If you make it from used cooking oil it's not just inexpensive however you'll be recycling a problematic waste product. Most importantly is the GREAT feeling of freedom, independence and empowerment it will give you. Here's how to do it-- everything you require to understand.

Straight grease fuel (SVO) systems can be a clean, efficient and cost-effective alternative. Unlike biodiesel, with SVO you have to customize the engine. The very best method is to fit an expert singletank SVO system with replacement injectors and glowplugs optimised for veg-oil, as well as fuel heating.

With the German Elsbett single-tank SVO system for example you can utilize petro-diesel, biodiesel or SVO, in any combination. Just start up and go, stop and turn off, like any other cars and truck. Journey to Forever's Toyota TownAce van utilizes an Elsbett single-tank system. More

There are also two-tank SVO systems which pre-heat the oil to make it thinner. You need to start the engine on common petroleum diesel or biodiesel in one tank and then switch to SVO in the other tank when the veg-oil is hot enough, and change back to petro- or biodiesel before you stop the engine, or you'll coke up the injectors.

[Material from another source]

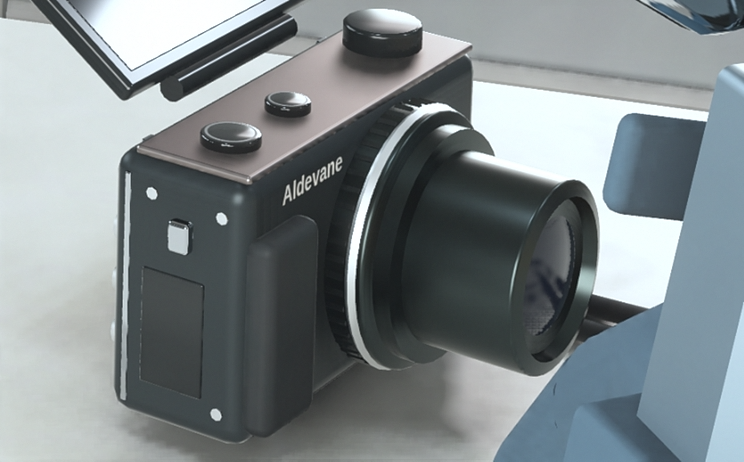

More info on straight vegetable oil systems in my blog.

3. Biodiesel or SVO?

has some clear benefits over SVO: it operates in any diesel, with no conversion or modifications to the engine or the fuel system-- simply put it in and go. It likewise has better cold-weather homes than SVO (however not as great as petro-diesel-- see Using biodiesel in winter). Unlike SVO,

it's backed by many long-term tests in numerous countries, including countless miles on the roadway.

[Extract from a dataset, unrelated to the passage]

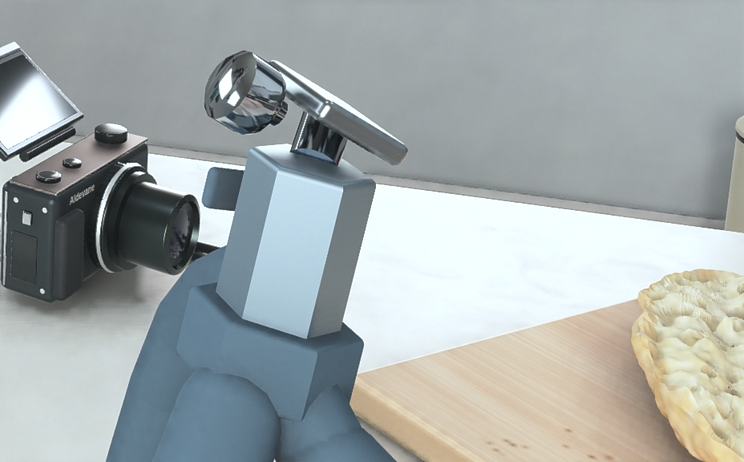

Biodiesel is a tidy, safe, ready-to-use, alternative fuel, whereas it's reasonable to state that many SVO systems are still experimental and need additional advancement.

On the other hand, biodiesel can be more pricey, depending how much you make, what you make it from and whether you're comparing it with new oil or utilized oil (and depending upon where you live). And unlike SVO, it has to be processed initially.

But the big and rapidly growing around the world band of homebrewers don't mind-- they make a supply each week or as soon as a month and quickly get utilized to it. Many have actually been doing it for many years.

Anyway you need to process SVO too, particularly WVO (waste grease, utilized, prepared), which lots of people with SVO systems use since it's cheap or totally free for the taking. With WVO food particles and impurities and water must be removed, and it most likely must be deacidified too. Biodieselers state, "If I'm going to need to do all that I might as well make biodiesel rather." But SVO types scoff at that-- it's much less processing than making biodiesel, they say. To each his own.